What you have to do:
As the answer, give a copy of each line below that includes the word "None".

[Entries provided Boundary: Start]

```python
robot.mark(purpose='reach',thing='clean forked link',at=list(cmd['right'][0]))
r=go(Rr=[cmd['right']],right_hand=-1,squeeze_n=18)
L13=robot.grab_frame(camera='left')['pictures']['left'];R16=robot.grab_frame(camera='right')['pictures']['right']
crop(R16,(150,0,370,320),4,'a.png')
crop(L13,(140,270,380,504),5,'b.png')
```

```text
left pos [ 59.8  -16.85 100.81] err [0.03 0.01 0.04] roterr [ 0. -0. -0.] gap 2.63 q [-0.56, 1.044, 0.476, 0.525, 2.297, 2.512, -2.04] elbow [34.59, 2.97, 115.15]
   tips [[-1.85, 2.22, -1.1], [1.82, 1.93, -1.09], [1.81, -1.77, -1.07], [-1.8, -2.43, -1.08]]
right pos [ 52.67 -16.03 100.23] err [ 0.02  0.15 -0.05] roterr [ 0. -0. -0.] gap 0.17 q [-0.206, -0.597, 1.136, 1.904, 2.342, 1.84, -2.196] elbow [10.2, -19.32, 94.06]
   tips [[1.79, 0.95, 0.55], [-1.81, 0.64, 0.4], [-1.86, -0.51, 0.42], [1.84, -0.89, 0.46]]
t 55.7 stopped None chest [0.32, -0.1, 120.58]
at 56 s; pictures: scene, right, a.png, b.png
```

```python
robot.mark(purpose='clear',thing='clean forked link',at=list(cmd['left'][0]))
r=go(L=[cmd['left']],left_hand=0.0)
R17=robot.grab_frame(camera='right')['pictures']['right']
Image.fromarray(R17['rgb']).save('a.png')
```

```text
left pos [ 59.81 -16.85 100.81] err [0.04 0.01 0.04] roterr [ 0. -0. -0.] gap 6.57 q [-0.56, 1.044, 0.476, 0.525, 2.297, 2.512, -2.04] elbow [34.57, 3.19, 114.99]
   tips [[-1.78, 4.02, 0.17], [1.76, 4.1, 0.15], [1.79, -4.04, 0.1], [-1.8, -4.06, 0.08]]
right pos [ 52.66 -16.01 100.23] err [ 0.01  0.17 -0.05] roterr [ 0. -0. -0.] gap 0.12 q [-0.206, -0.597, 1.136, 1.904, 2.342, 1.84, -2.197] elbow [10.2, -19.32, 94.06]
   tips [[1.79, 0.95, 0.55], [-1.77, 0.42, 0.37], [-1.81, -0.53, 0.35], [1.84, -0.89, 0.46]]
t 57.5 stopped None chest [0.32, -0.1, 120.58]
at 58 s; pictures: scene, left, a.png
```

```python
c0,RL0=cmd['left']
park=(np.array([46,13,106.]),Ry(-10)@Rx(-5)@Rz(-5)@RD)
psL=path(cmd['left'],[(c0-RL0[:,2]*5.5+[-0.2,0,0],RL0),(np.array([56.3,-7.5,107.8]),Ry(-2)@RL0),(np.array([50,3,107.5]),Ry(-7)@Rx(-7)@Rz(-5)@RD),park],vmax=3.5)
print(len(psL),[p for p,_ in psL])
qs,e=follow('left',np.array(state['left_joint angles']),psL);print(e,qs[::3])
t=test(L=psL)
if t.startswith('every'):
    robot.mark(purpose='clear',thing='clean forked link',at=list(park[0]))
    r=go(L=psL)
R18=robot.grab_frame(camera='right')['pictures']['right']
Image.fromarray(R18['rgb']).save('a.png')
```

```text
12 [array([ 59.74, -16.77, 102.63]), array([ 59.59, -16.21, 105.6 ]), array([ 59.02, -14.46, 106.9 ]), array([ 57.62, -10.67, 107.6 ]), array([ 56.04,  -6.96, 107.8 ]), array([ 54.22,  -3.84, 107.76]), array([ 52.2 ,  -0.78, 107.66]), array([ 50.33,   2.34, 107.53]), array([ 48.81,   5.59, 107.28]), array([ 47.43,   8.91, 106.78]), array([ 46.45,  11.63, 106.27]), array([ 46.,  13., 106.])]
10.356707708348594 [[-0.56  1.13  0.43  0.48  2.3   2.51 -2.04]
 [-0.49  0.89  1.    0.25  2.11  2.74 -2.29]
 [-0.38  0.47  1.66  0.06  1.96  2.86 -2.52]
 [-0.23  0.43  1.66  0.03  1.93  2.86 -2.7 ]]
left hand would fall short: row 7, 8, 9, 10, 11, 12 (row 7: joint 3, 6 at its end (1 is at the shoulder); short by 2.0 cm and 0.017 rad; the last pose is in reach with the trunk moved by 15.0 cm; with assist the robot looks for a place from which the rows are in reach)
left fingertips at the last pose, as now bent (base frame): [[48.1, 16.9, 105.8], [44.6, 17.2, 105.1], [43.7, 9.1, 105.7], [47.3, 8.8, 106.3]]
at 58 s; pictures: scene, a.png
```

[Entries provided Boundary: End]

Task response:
t 55.7 stopped None chest [0.32, -0.1, 120.58]
t 57.5 stopped None chest [0.32, -0.1, 120.58]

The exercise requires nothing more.